Гауптштурмфюрер Кнёхляйн дал сигнал к атаке. Под прикрытием эффективного артиллерийского огня мы теперь без особых потерь приблизились к деревне, в которой мотоциклисты уже вели активные действия.

Через некоторое время показались белые флаги. С недоверием и с принятием всех мер предосторожности мы наблюдали за выходом и сдачей в плен британцев. Большинство из них были ранены. Ожесточенный бой за Ле-Бассе-Канал и Ле-Парадиз закончился. Я встретил одного товарища, которого знал еще с рекрутских времен.
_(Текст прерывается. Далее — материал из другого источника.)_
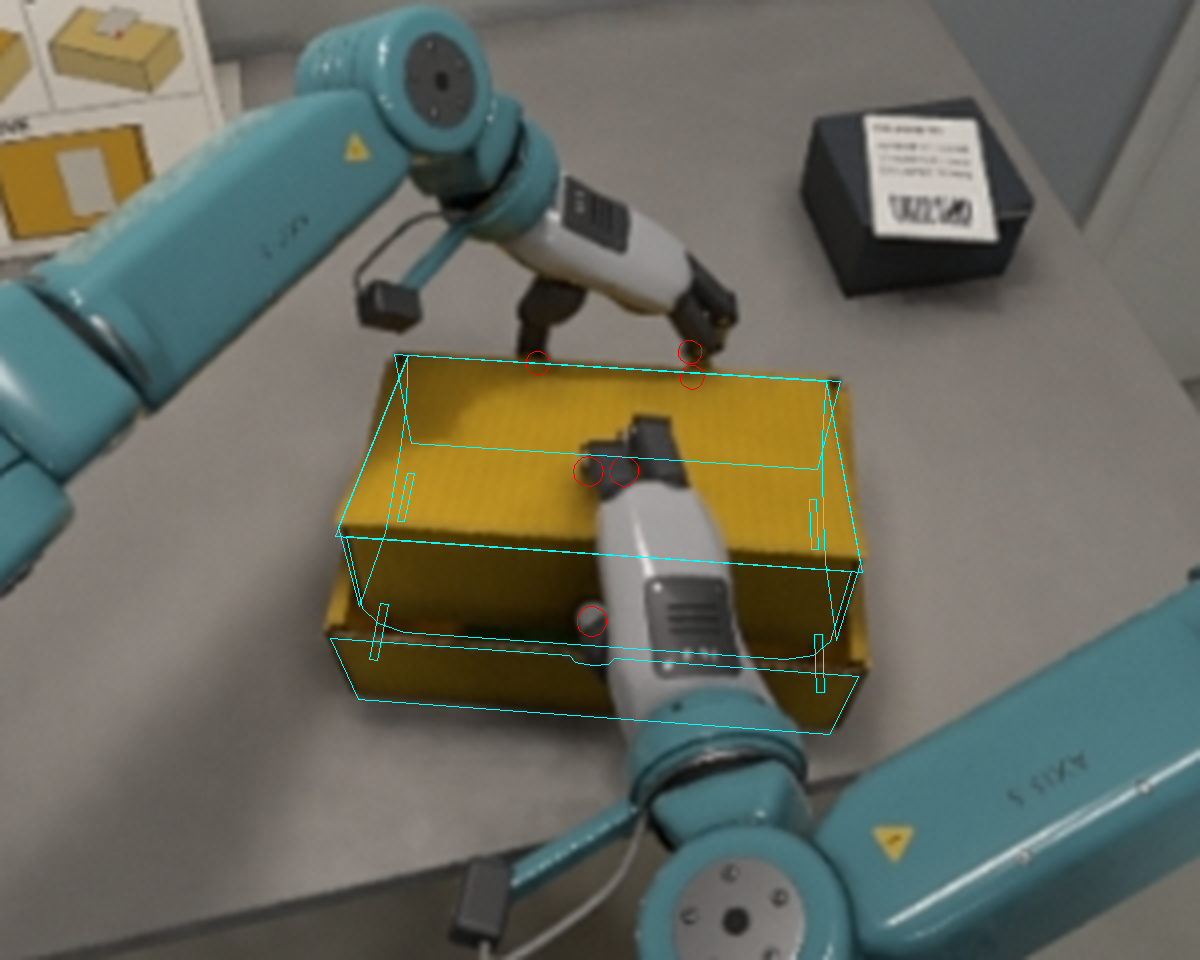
Вот что он мне рассказал: британские солдаты, засевшие в одном из хлевов, сдались, вывесив белый флаг. Огонь был прекращен. Когда немцы вышли из-за укрытий и приблизились, с другой стороны хлева они были скошены из пулемета. После этого по заскакивавшим назад в хлев британцам открыл огонь немецкий пулемет, десять британцев были убиты.

Части англичан удалось прорваться в северном направлении. Выжившие защитники Ле-Парадиза выходили из своих укрытий в хлевах, на чердаках и подвалах.

Когда мы подумали, что деревня уже очищена от противника, внезапно с ее окраины раздались выстрелы. За хорошо замаскированным пулеметом англичан, на который мы сначала не обратили внимания, как на покинутый расчетом, снова заняли место стрелки и открыли огонь. Три моих товарища из пулеметной роты стали последними жертвами того боя.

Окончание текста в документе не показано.